Faut-il que l’art soit massif pour être populaire ?

Pour sa quinzième édition, sous le titre Là où les eaux se mêlent[1], emprunté au poète américain Raymond Carver, la Biennale de Lyon a quitté la Sucrière pour les anciennes usines Fagor (tout en se déployant également dans plusieurs autres lieux, comme lors des éditions précédentes, notamment au Musée d’art contemporain, dans les locaux de l’Institut d’art contemporain de Villeurbanne ou au couvent dominicain de La Tourette qui accueille des œuvres d’Anselm Kiefer).

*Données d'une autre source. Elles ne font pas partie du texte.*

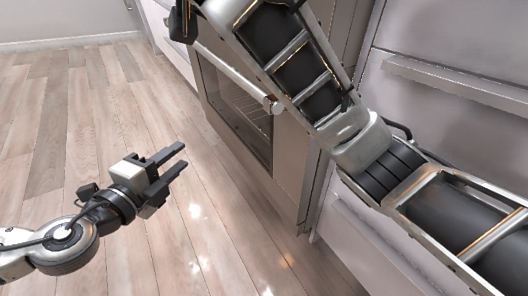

Ce faisant, elle abandonne un espace de quelque 6 000 m² pour un autre de 29 000 m². Sous la direction artistique d’Isabelle Bertolotti, directrice du Mac de Lyon, une équipe de sept curateurs venus du Palais de Tokyo, attentifs aux artistes émergents des quatre coins de la planète – ils en ont encore fait avec talent la démonstration avec l’exposition Prince·sse·s des villes cet été – devait relever le défi de ce changement non seulement de lieu mais d’échelle.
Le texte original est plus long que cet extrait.